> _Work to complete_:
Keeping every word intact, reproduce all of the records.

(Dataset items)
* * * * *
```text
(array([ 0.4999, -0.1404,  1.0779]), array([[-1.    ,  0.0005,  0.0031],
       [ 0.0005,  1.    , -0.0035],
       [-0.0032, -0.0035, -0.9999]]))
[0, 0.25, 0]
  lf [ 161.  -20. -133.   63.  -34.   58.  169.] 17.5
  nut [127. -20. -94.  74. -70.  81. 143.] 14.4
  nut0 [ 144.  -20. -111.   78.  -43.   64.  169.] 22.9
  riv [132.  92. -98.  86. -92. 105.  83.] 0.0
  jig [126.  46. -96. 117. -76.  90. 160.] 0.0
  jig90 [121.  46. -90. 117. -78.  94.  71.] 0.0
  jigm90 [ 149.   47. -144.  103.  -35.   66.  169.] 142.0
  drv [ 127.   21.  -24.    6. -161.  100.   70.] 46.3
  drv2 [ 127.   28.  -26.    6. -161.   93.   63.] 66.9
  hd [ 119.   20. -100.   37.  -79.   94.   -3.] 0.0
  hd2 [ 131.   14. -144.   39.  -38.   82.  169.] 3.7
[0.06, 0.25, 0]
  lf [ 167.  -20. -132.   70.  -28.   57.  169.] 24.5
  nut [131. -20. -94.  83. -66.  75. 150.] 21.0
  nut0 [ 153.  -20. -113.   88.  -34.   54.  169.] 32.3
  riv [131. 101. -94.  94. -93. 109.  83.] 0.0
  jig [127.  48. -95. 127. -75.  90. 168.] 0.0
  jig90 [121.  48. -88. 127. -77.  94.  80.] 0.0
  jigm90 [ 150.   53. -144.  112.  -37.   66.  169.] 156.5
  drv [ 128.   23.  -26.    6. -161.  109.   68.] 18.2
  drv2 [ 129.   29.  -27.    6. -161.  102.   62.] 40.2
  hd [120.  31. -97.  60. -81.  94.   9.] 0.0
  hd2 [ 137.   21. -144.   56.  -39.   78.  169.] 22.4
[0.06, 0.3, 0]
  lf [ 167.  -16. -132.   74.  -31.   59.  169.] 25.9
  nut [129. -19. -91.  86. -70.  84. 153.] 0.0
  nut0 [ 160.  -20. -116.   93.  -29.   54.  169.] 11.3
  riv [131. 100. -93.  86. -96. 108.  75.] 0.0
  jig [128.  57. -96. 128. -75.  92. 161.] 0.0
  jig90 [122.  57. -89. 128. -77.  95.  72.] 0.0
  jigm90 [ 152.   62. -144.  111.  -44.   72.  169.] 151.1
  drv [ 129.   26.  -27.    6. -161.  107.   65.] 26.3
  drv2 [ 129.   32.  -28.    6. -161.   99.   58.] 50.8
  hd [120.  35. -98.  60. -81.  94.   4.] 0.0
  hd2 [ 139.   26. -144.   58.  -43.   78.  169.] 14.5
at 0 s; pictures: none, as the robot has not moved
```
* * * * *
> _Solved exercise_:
```text
(array([ 0.4999, -0.1404,  1.0779]), array([[-1.    ,  0.0005,  0.0031],
       [ 0.0005,  1.    , -0.0035],
       [-0.0032, -0.0035, -0.9999]]))
[0, 0.25, 0]
  lf [ 161.  -20. -133.   63.  -34.   58.  169.] 17.5
  nut [127. -20. -94.  74. -70.  81. 143.] 14.4
  nut0 [ 144.  -20. -111.   78.  -43.   64.  169.] 22.9
  riv [132.  92. -98.  86. -92. 105.  83.] 0.0
  jig [126.  46. -96. 117. -76.  90. 160.] 0.0
  jig90 [121.  46. -90. 117. -78.  94.  71.] 0.0
  jigm90 [ 149.   47. -144.  103.  -35.   66.  169.] 142.0
  drv [ 127.   21.  -24.    6. -161.  100.   70.] 46.3
  drv2 [ 127.   28.  -26.    6. -161.   93.   63.] 66.9
  hd [ 119.   20. -100.   37.  -79.   94.   -3.] 0.0
  hd2 [ 131.   14. -144.   39.  -38.   82.  169.] 3.7
[0.06, 0.25, 0]
  lf [ 167.  -20. -132.   70.  -28.   57.  169.] 24.5
  nut [131. -20. -94.  83. -66.  75. 150.] 21.0
  nut0 [ 153.  -20. -113.   88.  -34.   54.  169.] 32.3
  riv [131. 101. -94.  94. -93. 109.  83.] 0.0
  jig [127.  48. -95. 127. -75.  90. 168.] 0.0
  jig90 [121.  48. -88. 127. -77.  94.  80.] 0.0
  jigm90 [ 150.   53. -144.  112.  -37.   66.  169.] 156.5
  drv [ 128.   23.  -26.    6. -161.  109.   68.] 18.2
  drv2 [ 129.   29.  -27.    6. -161.  102.   62.] 40.2
  hd [120.  31. -97.  60. -81.  94.   9.] 0.0
  hd2 [ 137.   21. -144.   56.  -39.   78.  169.] 22.4
[0.06, 0.3, 0]
  lf [ 167.  -16. -132.   74.  -31.   59.  169.] 25.9
  nut [129. -19. -91.  86. -70.  84. 153.] 0.0
  nut0 [ 160.  -20. -116.   93.  -29.   54.  169.] 11.3
  riv [131. 100. -93.  86. -96. 108.  75.] 0.0
  jig [128.  57. -96. 128. -75.  92. 161.] 0.0
  jig90 [122.  57. -89. 128. -77.  95.  72.] 0.0
  jigm90 [ 152.   62. -144.  111.  -44.   72.  169.] 151.1
  drv [ 129.   26.  -27.    6. -161.  107.   65.] 26.3
  drv2 [ 129.   32.  -28.    6. -161.   99.   58.] 50.8
  hd [120.  35. -98.  60. -81.  94.   4.] 0.0
  hd2 [ 139.   26. -144.   58.  -43.   78.  169.] 14.5
at 0 s; pictures: none, as the robot has not moved
```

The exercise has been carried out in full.